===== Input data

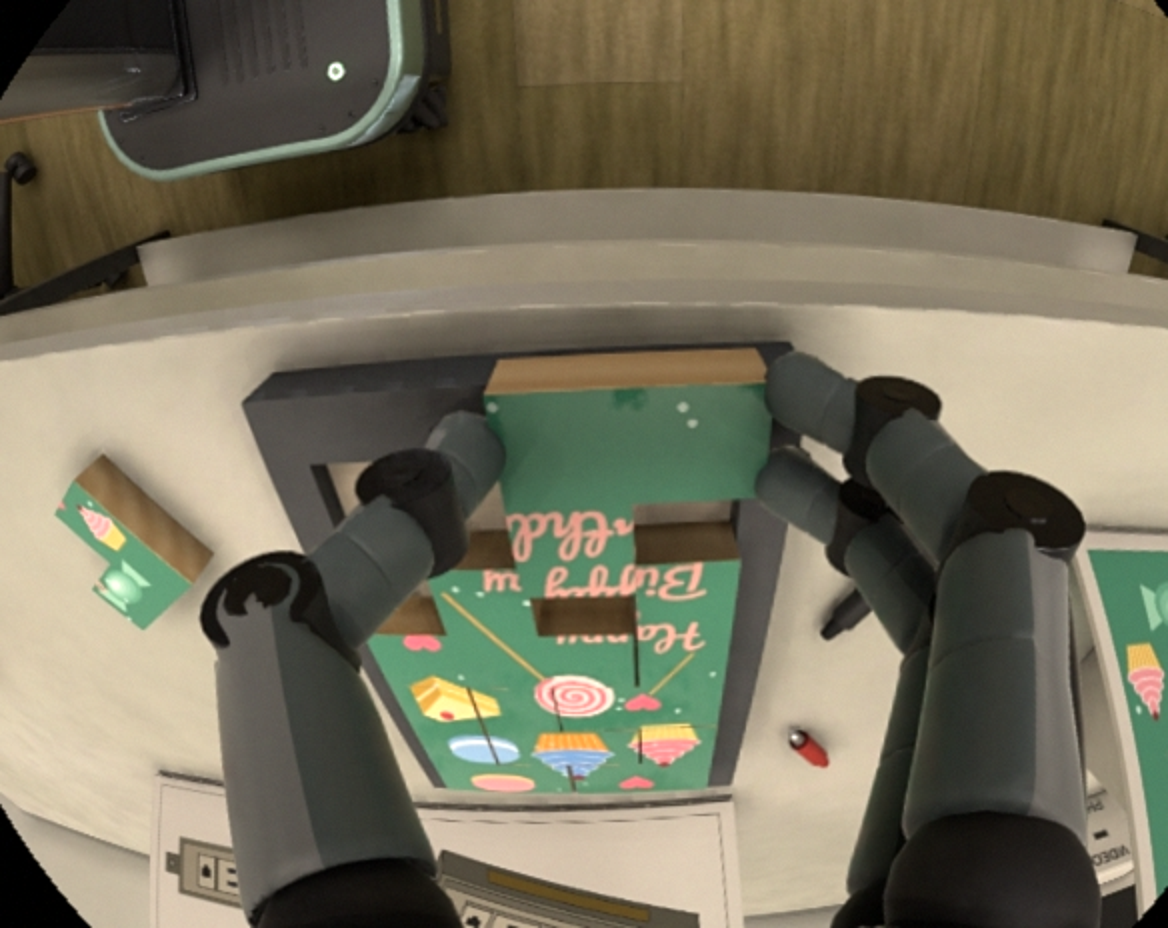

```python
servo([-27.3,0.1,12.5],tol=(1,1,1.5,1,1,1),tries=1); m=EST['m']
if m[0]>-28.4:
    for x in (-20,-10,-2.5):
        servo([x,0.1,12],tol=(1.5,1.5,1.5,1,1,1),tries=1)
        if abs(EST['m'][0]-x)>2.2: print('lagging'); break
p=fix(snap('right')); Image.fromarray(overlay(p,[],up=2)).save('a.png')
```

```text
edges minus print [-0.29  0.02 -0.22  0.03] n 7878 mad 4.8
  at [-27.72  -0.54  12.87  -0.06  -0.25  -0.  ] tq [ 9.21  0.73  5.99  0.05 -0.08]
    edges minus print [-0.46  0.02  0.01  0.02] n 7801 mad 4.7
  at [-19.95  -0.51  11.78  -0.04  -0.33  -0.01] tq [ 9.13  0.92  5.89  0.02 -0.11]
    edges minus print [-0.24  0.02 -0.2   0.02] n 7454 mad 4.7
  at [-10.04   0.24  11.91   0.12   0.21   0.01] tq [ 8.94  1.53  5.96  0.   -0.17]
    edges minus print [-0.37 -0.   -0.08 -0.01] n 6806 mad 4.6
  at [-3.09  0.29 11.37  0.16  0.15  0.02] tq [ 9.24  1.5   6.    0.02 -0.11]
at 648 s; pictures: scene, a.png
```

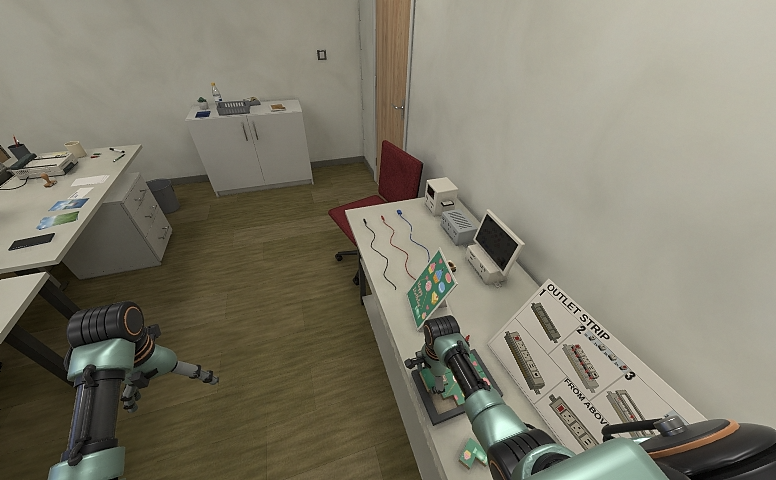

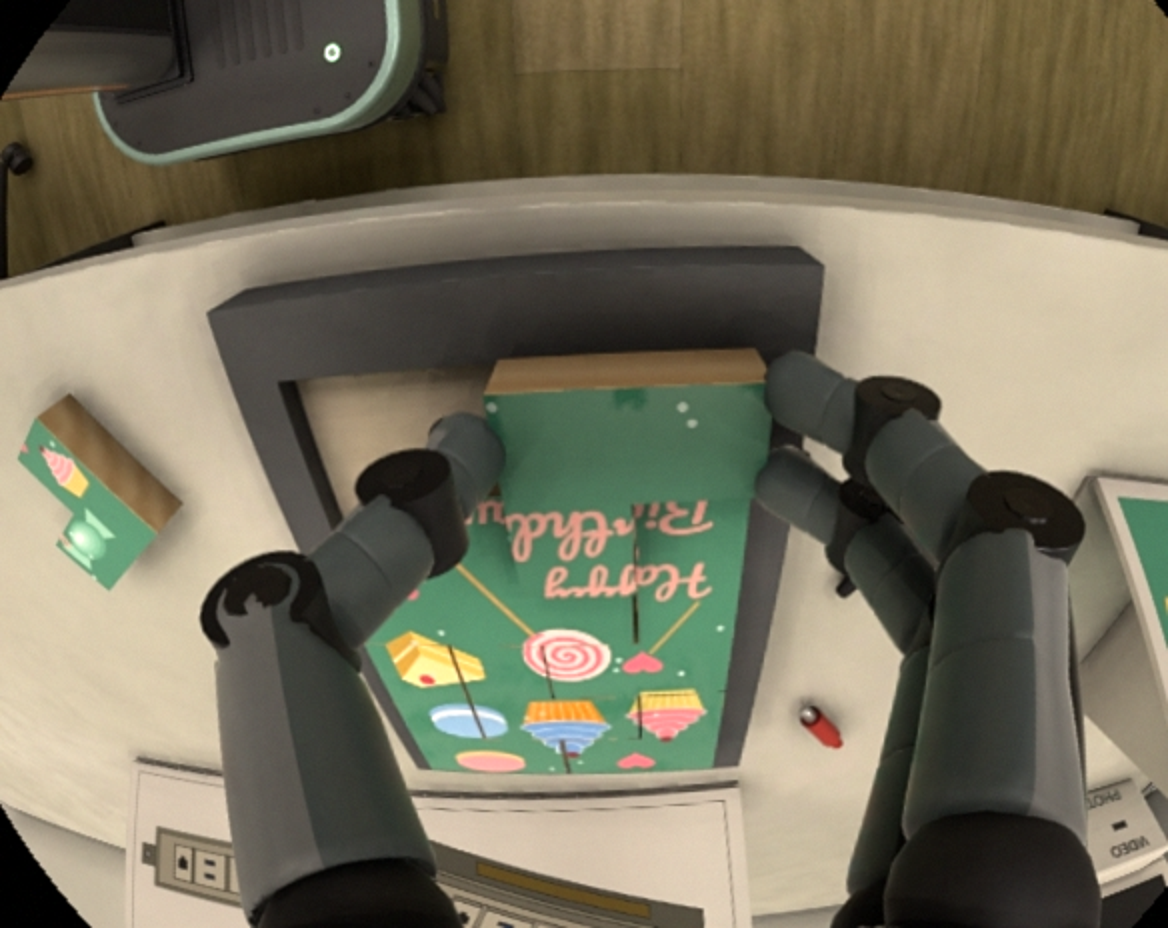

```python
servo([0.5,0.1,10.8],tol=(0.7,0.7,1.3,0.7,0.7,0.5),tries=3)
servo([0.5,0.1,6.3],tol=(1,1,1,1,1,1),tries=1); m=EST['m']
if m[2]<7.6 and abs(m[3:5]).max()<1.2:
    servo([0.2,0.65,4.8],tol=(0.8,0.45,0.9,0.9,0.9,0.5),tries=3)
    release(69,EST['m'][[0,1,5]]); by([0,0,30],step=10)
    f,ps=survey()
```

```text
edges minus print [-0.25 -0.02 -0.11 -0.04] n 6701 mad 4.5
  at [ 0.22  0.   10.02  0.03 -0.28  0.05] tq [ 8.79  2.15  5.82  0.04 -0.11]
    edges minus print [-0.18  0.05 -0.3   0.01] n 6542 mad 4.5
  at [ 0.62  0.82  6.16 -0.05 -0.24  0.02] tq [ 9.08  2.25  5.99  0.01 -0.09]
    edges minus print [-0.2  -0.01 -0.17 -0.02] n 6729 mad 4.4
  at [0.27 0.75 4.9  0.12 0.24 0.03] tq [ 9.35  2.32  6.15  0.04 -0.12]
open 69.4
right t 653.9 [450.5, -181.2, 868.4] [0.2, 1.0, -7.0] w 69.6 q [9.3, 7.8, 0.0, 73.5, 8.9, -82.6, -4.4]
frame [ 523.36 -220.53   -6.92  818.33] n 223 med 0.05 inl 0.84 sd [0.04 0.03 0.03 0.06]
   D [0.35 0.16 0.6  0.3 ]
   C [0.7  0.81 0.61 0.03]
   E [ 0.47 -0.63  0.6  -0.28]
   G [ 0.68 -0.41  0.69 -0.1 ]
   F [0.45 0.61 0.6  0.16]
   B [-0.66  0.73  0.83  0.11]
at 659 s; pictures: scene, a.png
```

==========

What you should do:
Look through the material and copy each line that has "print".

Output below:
        if abs(EST['m'][0]-x)>2.2: print('lagging'); break
edges minus print [-0.29  0.02 -0.22  0.03] n 7878 mad 4.8
    edges minus print [-0.46  0.02  0.01  0.02] n 7801 mad 4.7
    edges minus print [-0.24  0.02 -0.2   0.02] n 7454 mad 4.7
    edges minus print [-0.37 -0.   -0.08 -0.01] n 6806 mad 4.6
edges minus print [-0.25 -0.02 -0.11 -0.04] n 6701 mad 4.5
    edges minus print [-0.18  0.05 -0.3   0.01] n 6542 mad 4.5
    edges minus print [-0.2  -0.01 -0.17 -0.02] n 6729 mad 4.4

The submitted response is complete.